How have you been Libraries? Hope you have been refered for therapy and the meds are doing their job. Brew

LibrariesGaveUsP0wer · 06/02/2016 19:55

I am doing ok. I'm up and about. Crisis team visiting every other day.

The weird 'end of the world' stuff is still occupying my brain a lot of the time, but the diazepam is taking the edge off - I described it to the nurse as like when you've had a couple of glasses of wine: it's all still there, but you care less.

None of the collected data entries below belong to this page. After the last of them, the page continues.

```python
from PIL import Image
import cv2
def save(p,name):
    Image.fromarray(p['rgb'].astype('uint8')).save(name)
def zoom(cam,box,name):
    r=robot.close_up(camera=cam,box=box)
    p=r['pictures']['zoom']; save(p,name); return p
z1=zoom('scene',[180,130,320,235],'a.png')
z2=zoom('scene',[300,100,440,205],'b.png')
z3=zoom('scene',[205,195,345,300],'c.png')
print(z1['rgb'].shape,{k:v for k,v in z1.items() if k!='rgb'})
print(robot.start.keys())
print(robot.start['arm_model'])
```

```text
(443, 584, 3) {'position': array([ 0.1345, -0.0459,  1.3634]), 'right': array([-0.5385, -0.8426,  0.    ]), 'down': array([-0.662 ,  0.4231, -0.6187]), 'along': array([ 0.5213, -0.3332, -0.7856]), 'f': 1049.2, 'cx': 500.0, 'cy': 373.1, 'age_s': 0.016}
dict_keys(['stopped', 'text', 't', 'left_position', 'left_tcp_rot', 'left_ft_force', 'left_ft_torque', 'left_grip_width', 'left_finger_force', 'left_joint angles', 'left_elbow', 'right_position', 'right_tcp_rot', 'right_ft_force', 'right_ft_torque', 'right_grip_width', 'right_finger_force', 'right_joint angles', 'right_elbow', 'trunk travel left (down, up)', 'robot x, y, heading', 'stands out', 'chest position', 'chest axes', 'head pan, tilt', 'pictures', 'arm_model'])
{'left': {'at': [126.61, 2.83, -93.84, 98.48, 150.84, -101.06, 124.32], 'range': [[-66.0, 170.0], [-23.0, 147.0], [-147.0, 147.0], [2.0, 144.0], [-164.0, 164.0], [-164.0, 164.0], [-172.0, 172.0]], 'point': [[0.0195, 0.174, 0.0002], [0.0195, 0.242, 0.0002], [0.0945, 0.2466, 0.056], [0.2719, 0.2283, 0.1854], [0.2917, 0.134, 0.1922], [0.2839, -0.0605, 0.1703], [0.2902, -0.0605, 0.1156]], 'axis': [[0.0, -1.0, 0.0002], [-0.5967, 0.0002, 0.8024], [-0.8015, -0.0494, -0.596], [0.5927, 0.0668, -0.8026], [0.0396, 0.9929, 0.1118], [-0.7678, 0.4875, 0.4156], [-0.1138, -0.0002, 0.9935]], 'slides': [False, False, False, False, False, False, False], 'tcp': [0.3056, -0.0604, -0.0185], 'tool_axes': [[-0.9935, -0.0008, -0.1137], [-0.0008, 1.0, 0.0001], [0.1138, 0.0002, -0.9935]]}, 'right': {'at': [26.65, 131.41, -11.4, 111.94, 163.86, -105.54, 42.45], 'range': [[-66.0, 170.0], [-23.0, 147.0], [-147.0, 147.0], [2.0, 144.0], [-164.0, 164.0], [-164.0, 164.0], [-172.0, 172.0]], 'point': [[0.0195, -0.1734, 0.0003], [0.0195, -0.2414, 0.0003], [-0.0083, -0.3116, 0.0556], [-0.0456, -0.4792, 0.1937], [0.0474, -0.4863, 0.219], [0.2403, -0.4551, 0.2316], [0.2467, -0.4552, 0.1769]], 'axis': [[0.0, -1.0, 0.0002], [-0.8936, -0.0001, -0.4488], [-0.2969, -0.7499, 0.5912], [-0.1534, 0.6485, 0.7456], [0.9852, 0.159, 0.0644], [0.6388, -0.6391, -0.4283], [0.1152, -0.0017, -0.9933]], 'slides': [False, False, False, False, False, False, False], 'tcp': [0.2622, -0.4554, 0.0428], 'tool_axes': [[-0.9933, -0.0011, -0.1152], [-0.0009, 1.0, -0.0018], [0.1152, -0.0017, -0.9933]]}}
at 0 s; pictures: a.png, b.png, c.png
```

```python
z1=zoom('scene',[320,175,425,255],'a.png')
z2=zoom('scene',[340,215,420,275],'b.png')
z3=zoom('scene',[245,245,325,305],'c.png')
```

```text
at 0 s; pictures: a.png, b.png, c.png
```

They are going to keep an eye on that. I have a meds review on Monday and hopefully an action plan. I do have a referral to the triage team for therapy things, but as I'm on DH's insurance it might end up being that route instead.

Waking shockingly early and unable to sleep again.

Thank you for thinking of me.

OP posts:
Mellifera · 06/02/2016 22:47

Go private if you can, it will probably be quicker to access therapy.

I'm glad the meds take the edge off, that's what they are supposed to do.

Watch your sleeping habits. You need enough sleep to function.
You will get through it, one day at a time.

Librariesgaveusp0wer · 19/02/2016 19:45

Just checking in to say thank you for all the support. Am doing much better. Still waking early and tired, but otherwise pretty fully functional.

Feel like I was in a thunderstorm and now I have a tent. So I'm ok. I'm dry and safe. Now just waiting for the therapy bit so that I can. .... don't know. Analogy broke down a bit there? Build a house so that when storms come and go I am still ok.

One more week til I start weaning off the valium.

I feel so so lucky. When I am further down the road I want to do something for the crisis team. A thank you letter? A letter to someone at the health authority of how I feel they saved me. I am so so grateful I live where I do and had the sort of breakdown that got me on the emergency track. My SIL has been incapacitated by depression for two years with a fraction of the support I had.